JunoCam used different technologies than does the typical framing camera one buys at a store. A typical digital color camera uses a Bayer filter pattern, a row of alternating tiny blue and green filters, followed by a row of alternating tiny green and red filters, each filter covering a pixel, followed by a row of alternating tiny blue and green filters, and so on. JunoCam instead has four filter strips, each of which is 1600 pixels wide. Three are in the visible range, the standard red, green, and blue filters based on how the human eye works. The fourth is in the near infrared and is designed to see methane. Each of the three visible filter strips are about 150 pixels high; the methane filter strip is a somewhat larger than one of the visible filter strips.
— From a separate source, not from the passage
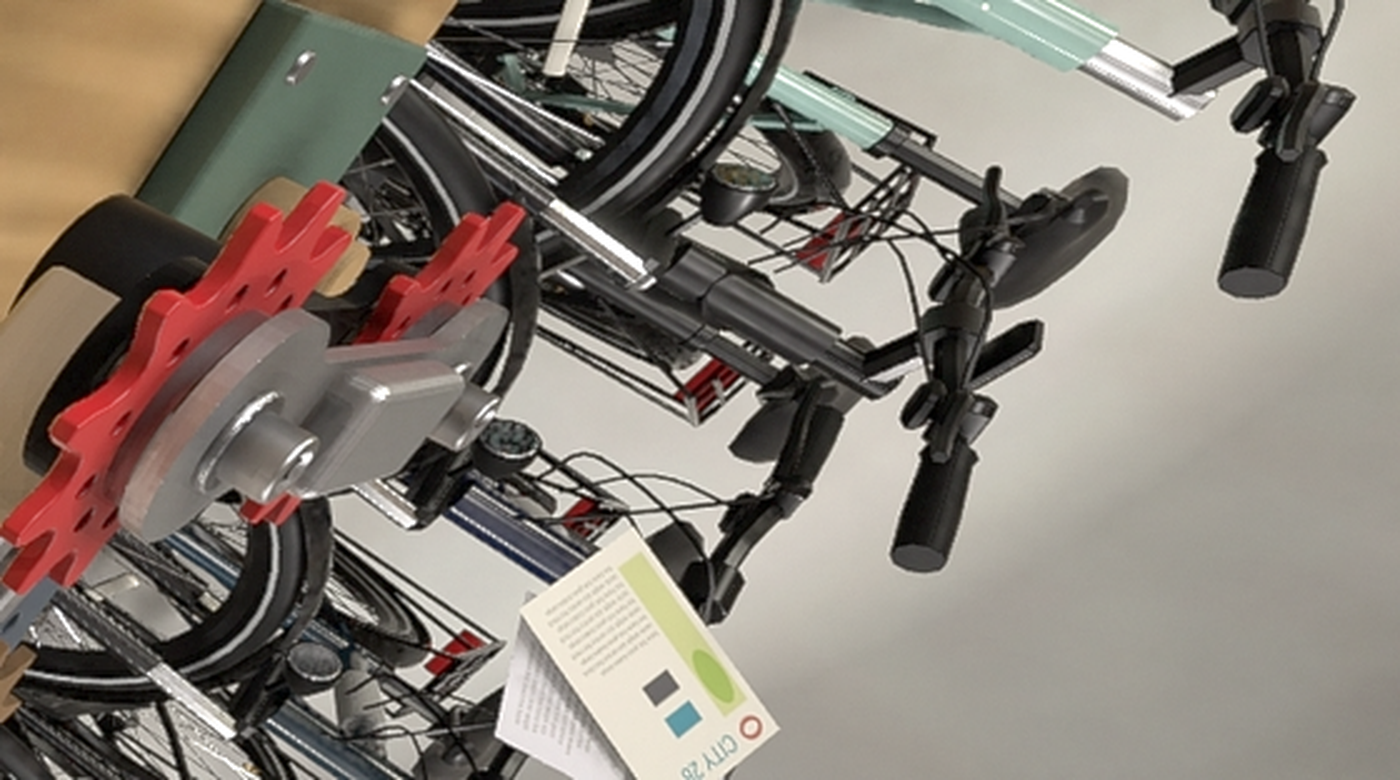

JunoCam uses two other concepts that you don't see in the typical digital camera. One is time delay and integration. The lighting level at Jupiter is about 1/27th of the lighting level at Earth's orbit (Jupiter orbits at about 5.2 AU). Juno rotates at 2 RPM. A short duration exposure would result in too much noise due to the low lighting. A low duration exposure would be too blurry thanks to that rotation. Time delay and integration means taking a series of short duration exposures and integrating them together by shifting the subsequent images to account for rotation.
The other key technique is that JunoCam is a pushframe imager as opposed to a framing imager. A frame results when the time delay and integration is complete (the number of TDI steps is commandable). This frame is pushed onto local memory. JunoCam alternates between visible and methane channel, so that means that another visible frame will be produced a minute later thanks to JunoCam's 2 RPM rotation rate. The result is a jumble of partially overlapping framelets that need extensive ground processing to make sense of the imagery.
JunoCam was designed to yield optimal performance at one hour before and one hour after closest approach. This should give good performance at closest approach, but more importantly should also give good performance over Jupiter's polar regions. JunoCam won't perform so well Juno is far from Jupiter (which is most of its orbit).